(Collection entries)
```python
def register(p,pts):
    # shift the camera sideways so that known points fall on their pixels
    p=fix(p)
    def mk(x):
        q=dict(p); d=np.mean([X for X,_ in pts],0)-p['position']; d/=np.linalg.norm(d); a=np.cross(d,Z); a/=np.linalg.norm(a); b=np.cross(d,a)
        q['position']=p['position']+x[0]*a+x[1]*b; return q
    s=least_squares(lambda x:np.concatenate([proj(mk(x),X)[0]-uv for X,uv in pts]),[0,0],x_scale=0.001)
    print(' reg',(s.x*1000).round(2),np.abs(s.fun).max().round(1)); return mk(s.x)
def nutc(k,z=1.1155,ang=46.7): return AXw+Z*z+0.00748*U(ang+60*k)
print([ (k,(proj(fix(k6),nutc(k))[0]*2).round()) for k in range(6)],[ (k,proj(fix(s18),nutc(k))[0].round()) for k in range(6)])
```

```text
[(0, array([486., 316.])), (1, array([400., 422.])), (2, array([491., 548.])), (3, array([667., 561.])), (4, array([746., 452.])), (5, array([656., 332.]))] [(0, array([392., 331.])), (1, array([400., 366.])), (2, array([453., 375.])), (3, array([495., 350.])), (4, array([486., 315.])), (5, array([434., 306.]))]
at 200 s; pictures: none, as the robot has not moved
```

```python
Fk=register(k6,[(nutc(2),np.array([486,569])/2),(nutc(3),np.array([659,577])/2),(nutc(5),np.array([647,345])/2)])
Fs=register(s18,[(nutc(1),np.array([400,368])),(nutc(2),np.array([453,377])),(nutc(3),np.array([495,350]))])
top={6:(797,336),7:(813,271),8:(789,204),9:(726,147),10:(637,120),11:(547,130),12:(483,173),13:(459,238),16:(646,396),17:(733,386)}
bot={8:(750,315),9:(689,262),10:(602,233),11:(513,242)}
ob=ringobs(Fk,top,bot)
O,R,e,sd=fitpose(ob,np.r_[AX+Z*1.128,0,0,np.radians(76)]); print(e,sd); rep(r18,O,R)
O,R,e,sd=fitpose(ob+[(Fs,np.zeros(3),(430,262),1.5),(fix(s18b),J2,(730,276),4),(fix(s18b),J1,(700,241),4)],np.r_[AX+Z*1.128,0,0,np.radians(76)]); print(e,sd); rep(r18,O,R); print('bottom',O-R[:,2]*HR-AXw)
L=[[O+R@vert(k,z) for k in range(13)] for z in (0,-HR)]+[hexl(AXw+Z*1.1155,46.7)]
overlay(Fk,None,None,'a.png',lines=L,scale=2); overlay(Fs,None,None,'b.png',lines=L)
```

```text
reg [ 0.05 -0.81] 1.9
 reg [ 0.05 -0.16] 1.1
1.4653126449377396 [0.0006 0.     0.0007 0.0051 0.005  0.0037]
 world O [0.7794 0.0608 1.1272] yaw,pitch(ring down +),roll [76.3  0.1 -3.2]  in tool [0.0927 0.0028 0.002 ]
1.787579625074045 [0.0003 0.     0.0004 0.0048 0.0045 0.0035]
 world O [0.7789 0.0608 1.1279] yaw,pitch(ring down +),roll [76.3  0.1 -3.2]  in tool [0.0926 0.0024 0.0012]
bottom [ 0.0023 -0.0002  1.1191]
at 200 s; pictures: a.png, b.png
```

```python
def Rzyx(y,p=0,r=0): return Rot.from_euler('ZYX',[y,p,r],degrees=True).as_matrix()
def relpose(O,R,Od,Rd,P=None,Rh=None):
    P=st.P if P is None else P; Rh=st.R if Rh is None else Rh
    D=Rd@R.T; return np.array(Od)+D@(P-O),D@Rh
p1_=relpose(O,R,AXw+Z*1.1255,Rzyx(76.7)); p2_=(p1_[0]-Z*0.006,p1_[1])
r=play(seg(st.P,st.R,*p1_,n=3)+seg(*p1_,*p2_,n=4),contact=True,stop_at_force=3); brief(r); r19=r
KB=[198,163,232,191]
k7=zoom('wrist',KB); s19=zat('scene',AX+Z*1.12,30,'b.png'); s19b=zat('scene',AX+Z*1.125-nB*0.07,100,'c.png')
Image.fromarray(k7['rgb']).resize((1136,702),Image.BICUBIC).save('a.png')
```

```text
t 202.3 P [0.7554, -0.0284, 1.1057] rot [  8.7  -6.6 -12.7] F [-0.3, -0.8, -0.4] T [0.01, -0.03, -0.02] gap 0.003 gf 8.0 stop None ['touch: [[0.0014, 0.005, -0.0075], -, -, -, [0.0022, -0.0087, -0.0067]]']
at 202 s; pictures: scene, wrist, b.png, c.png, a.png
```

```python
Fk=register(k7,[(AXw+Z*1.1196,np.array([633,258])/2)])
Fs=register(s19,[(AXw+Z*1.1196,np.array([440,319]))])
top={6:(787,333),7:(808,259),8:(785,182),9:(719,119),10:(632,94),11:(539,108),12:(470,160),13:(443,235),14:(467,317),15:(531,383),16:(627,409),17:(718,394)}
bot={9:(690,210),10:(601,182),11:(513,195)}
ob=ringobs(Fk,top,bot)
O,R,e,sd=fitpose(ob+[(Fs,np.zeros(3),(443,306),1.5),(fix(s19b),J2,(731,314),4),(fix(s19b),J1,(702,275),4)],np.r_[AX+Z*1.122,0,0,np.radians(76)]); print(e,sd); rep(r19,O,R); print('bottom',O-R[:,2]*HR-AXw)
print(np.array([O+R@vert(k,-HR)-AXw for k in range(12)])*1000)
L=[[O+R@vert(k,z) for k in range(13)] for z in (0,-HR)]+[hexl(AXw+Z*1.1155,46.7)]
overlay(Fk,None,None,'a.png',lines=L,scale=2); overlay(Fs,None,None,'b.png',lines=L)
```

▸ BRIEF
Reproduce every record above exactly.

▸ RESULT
```python
def register(p,pts):
    # shift the camera sideways so that known points fall on their pixels
    p=fix(p)
    def mk(x):
        q=dict(p); d=np.mean([X for X,_ in pts],0)-p['position']; d/=np.linalg.norm(d); a=np.cross(d,Z); a/=np.linalg.norm(a); b=np.cross(d,a)
        q['position']=p['position']+x[0]*a+x[1]*b; return q
    s=least_squares(lambda x:np.concatenate([proj(mk(x),X)[0]-uv for X,uv in pts]),[0,0],x_scale=0.001)
    print(' reg',(s.x*1000).round(2),np.abs(s.fun).max().round(1)); return mk(s.x)
def nutc(k,z=1.1155,ang=46.7): return AXw+Z*z+0.00748*U(ang+60*k)
print([ (k,(proj(fix(k6),nutc(k))[0]*2).round()) for k in range(6)],[ (k,proj(fix(s18),nutc(k))[0].round()) for k in range(6)])
```

```text
[(0, array([486., 316.])), (1, array([400., 422.])), (2, array([491., 548.])), (3, array([667., 561.])), (4, array([746., 452.])), (5, array([656., 332.]))] [(0, array([392., 331.])), (1, array([400., 366.])), (2, array([453., 375.])), (3, array([495., 350.])), (4, array([486., 315.])), (5, array([434., 306.]))]
at 200 s; pictures: none, as the robot has not moved
```

```python
Fk=register(k6,[(nutc(2),np.array([486,569])/2),(nutc(3),np.array([659,577])/2),(nutc(5),np.array([647,345])/2)])
Fs=register(s18,[(nutc(1),np.array([400,368])),(nutc(2),np.array([453,377])),(nutc(3),np.array([495,350]))])
top={6:(797,336),7:(813,271),8:(789,204),9:(726,147),10:(637,120),11:(547,130),12:(483,173),13:(459,238),16:(646,396),17:(733,386)}
bot={8:(750,315),9:(689,262),10:(602,233),11:(513,242)}
ob=ringobs(Fk,top,bot)
O,R,e,sd=fitpose(ob,np.r_[AX+Z*1.128,0,0,np.radians(76)]); print(e,sd); rep(r18,O,R)
O,R,e,sd=fitpose(ob+[(Fs,np.zeros(3),(430,262),1.5),(fix(s18b),J2,(730,276),4),(fix(s18b),J1,(700,241),4)],np.r_[AX+Z*1.128,0,0,np.radians(76)]); print(e,sd); rep(r18,O,R); print('bottom',O-R[:,2]*HR-AXw)
L=[[O+R@vert(k,z) for k in range(13)] for z in (0,-HR)]+[hexl(AXw+Z*1.1155,46.7)]
overlay(Fk,None,None,'a.png',lines=L,scale=2); overlay(Fs,None,None,'b.png',lines=L)
```

```text
reg [ 0.05 -0.81] 1.9
 reg [ 0.05 -0.16] 1.1
1.4653126449377396 [0.0006 0.     0.0007 0.0051 0.005  0.0037]
 world O [0.7794 0.0608 1.1272] yaw,pitch(ring down +),roll [76.3  0.1 -3.2]  in tool [0.0927 0.0028 0.002 ]
1.787579625074045 [0.0003 0.     0.0004 0.0048 0.0045 0.0035]
 world O [0.7789 0.0608 1.1279] yaw,pitch(ring down +),roll [76.3  0.1 -3.2]  in tool [0.0926 0.0024 0.0012]
bottom [ 0.0023 -0.0002  1.1191]
at 200 s; pictures: a.png, b.png
```

```python
def Rzyx(y,p=0,r=0): return Rot.from_euler('ZYX',[y,p,r],degrees=True).as_matrix()
def relpose(O,R,Od,Rd,P=None,Rh=None):
    P=st.P if P is None else P; Rh=st.R if Rh is None else Rh
    D=Rd@R.T; return np.array(Od)+D@(P-O),D@Rh
p1_=relpose(O,R,AXw+Z*1.1255,Rzyx(76.7)); p2_=(p1_[0]-Z*0.006,p1_[1])
r=play(seg(st.P,st.R,*p1_,n=3)+seg(*p1_,*p2_,n=4),contact=True,stop_at_force=3); brief(r); r19=r
KB=[198,163,232,191]
k7=zoom('wrist',KB); s19=zat('scene',AX+Z*1.12,30,'b.png'); s19b=zat('scene',AX+Z*1.125-nB*0.07,100,'c.png')
Image.fromarray(k7['rgb']).resize((1136,702),Image.BICUBIC).save('a.png')
```

```text
t 202.3 P [0.7554, -0.0284, 1.1057] rot [  8.7  -6.6 -12.7] F [-0.3, -0.8, -0.4] T [0.01, -0.03, -0.02] gap 0.003 gf 8.0 stop None ['touch: [[0.0014, 0.005, -0.0075], -, -, -, [0.0022, -0.0087, -0.0067]]']
at 202 s; pictures: scene, wrist, b.png, c.png, a.png
```

```python
Fk=register(k7,[(AXw+Z*1.1196,np.array([633,258])/2)])
Fs=register(s19,[(AXw+Z*1.1196,np.array([440,319]))])
top={6:(787,333),7:(808,259),8:(785,182),9:(719,119),10:(632,94),11:(539,108),12:(470,160),13:(443,235),14:(467,317),15:(531,383),16:(627,409),17:(718,394)}
bot={9:(690,210),10:(601,182),11:(513,195)}
ob=ringobs(Fk,top,bot)
O,R,e,sd=fitpose(ob+[(Fs,np.zeros(3),(443,306),1.5),(fix(s19b),J2,(731,314),4),(fix(s19b),J1,(702,275),4)],np.r_[AX+Z*1.122,0,0,np.radians(76)]); print(e,sd); rep(r19,O,R); print('bottom',O-R[:,2]*HR-AXw)
print(np.array([O+R@vert(k,-HR)-AXw for k in range(12)])*1000)
L=[[O+R@vert(k,z) for k in range(13)] for z in (0,-HR)]+[hexl(AXw+Z*1.1155,46.7)]
overlay(Fk,None,None,'a.png',lines=L,scale=2); overlay(Fs,None,None,'b.png',lines=L)
```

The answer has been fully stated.